The Net-Zero Banking Alliance (NZBA), the sector’s flagship coalition for cutting global carbon emissions, has said it will restructure following the departure of several of its biggest members.
Formed in 2021 ahead of the COP26 climate summit in Glasgow, the NZBA is proposing to move from a “membership-based alliance” to a “framework initiative”. Under its current rules, members are required to commit to achieving net-zero emissions by 2050, set interim 2030 targets for carbon-intensive sectors, and publish annual progress reports. A vote on the changes is due by the end of September.
The shift follows a series of withdrawals by major banks under political and regulatory pressure. UBS became the latest to leave earlier this month, following Barclays and HSBC in the UK, and after earlier departures by leading lenders in the United States, Canada, Australia and Japan. Critics in the US, particularly some Republican politicians, had argued that membership risked breaching antitrust laws.
In a statement, the NZBA steering group said the revised model would help banks remain resilient and accelerate “the real economy transition” consistent with the 2015 Paris Agreement. It said the changes would enable ongoing engagement with the global banking industry and provide guidance and tools to support banks and their clients in decarbonisation.

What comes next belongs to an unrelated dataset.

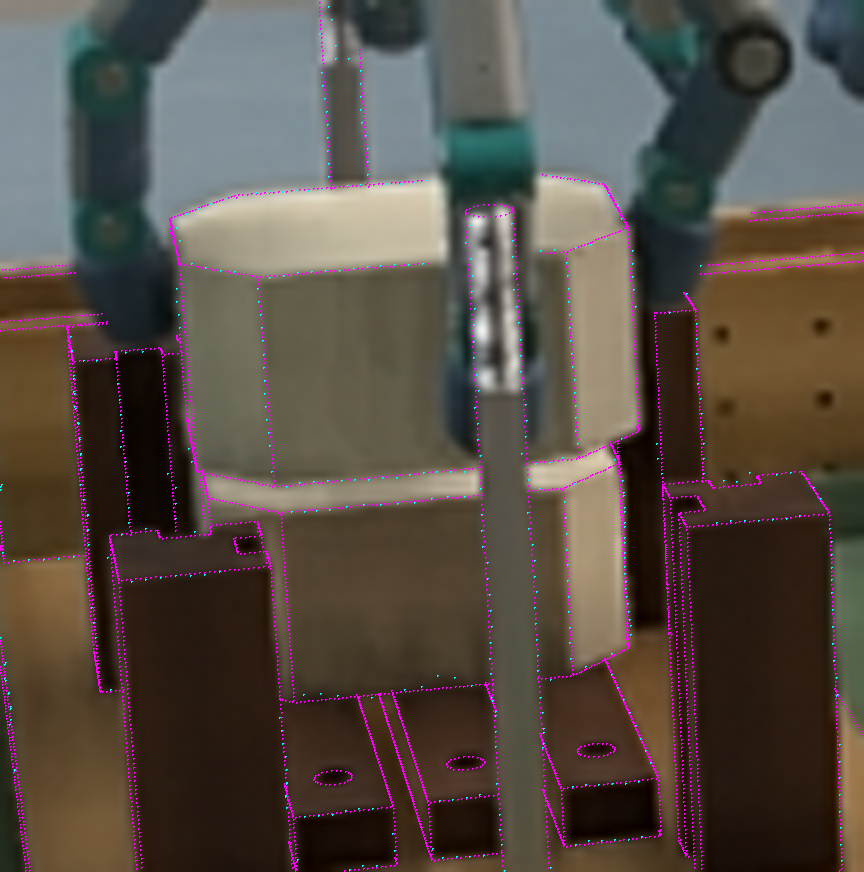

However, campaigners said the overhaul underscored the fragility of voluntary corporate action. Lucie Pinson, director of non-profit Reclaim Finance, argued the changes were an attempt to mask declining relevance: “For those working to protect the environment and the climate, this underlines once again the limits of voluntary corporate commitments and the urgent need for binding measures, including strong regulatory action, to trigger real change.”